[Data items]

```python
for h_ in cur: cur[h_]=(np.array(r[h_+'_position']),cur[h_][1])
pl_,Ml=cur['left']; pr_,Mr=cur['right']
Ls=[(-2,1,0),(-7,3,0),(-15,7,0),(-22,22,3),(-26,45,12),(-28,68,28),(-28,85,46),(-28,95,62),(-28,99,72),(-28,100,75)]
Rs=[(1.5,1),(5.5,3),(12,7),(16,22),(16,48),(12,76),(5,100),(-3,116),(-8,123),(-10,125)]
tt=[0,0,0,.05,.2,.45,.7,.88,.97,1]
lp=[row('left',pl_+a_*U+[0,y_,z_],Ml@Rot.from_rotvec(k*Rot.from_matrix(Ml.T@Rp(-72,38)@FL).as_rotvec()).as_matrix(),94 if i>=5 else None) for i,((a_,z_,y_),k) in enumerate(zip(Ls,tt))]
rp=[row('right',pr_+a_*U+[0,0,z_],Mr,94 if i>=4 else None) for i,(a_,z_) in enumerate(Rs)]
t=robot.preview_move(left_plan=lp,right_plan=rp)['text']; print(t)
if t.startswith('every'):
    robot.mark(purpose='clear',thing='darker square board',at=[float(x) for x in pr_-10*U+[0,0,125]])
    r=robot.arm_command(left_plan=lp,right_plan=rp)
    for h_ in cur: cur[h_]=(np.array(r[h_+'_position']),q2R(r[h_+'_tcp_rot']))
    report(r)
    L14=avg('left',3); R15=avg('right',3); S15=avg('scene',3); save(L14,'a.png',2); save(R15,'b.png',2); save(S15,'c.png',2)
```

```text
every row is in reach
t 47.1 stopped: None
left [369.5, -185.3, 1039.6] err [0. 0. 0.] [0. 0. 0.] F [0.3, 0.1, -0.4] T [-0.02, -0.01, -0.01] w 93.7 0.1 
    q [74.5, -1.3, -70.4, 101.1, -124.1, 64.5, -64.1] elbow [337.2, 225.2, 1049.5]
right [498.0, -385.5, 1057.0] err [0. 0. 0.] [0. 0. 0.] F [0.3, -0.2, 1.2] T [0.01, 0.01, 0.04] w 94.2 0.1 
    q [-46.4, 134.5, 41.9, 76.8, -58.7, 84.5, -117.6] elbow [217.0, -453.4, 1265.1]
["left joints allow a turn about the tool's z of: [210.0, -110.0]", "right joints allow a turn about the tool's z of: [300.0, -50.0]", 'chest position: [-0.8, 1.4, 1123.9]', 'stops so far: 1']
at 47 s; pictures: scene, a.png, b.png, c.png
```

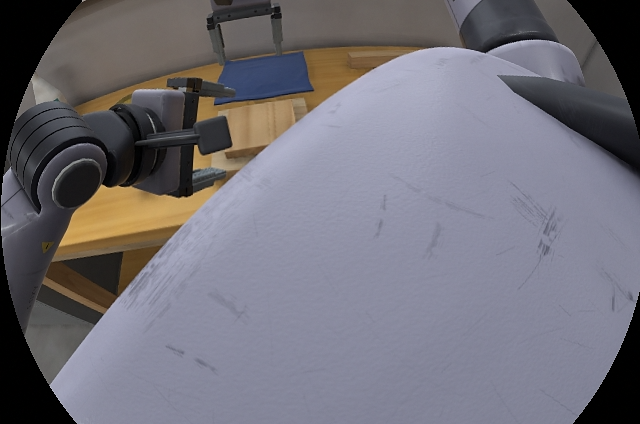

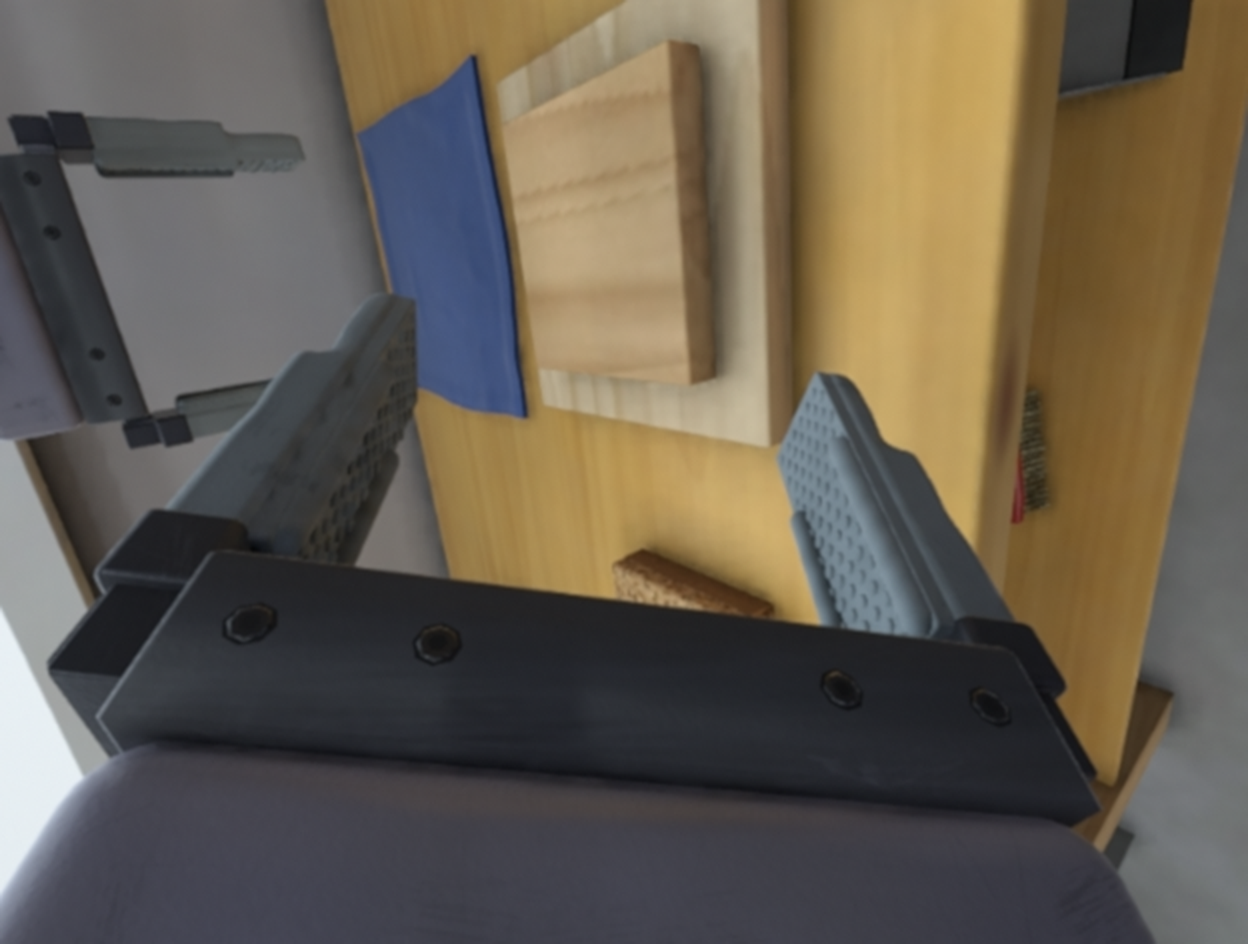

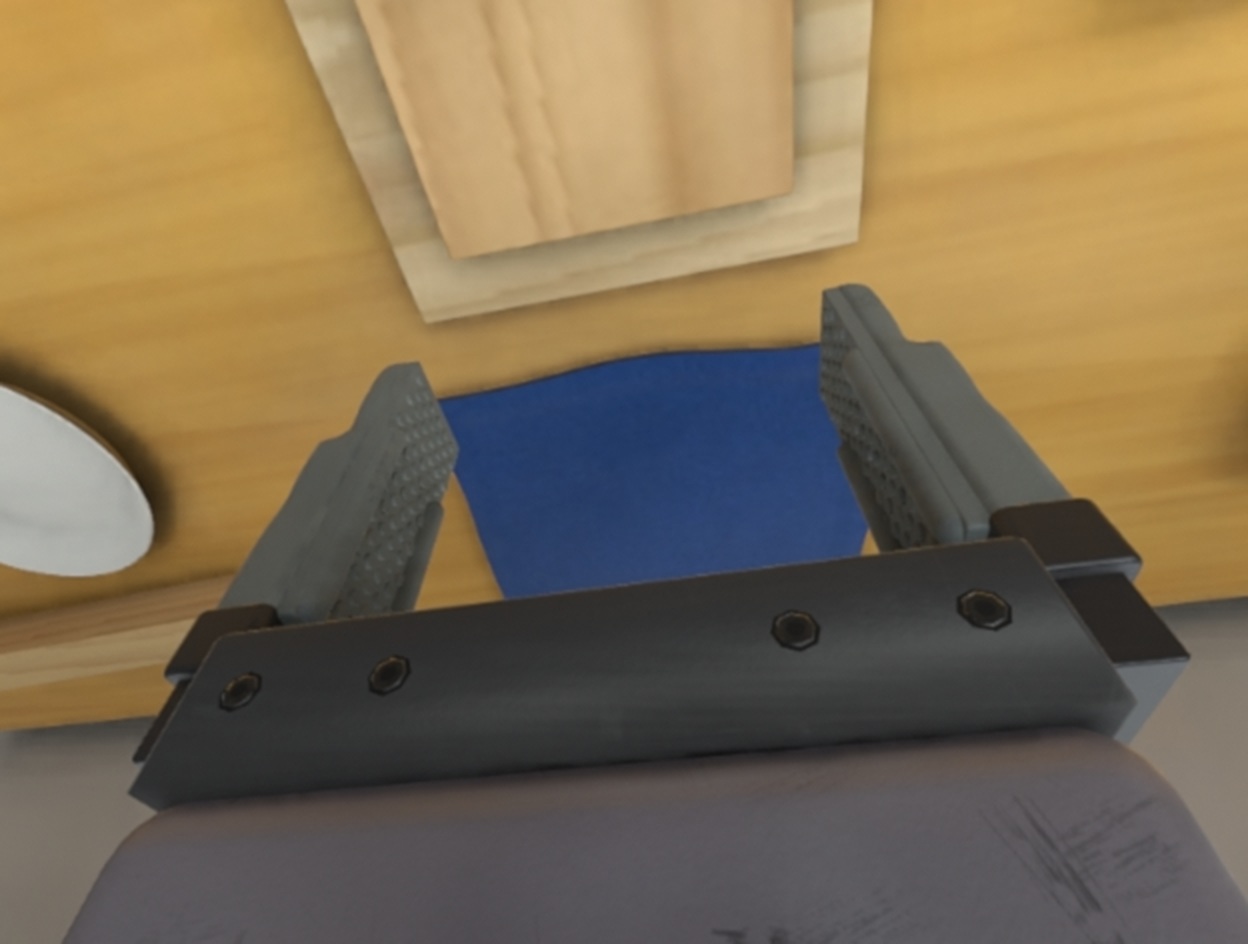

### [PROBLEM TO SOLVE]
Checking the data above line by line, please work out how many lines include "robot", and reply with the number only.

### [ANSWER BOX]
3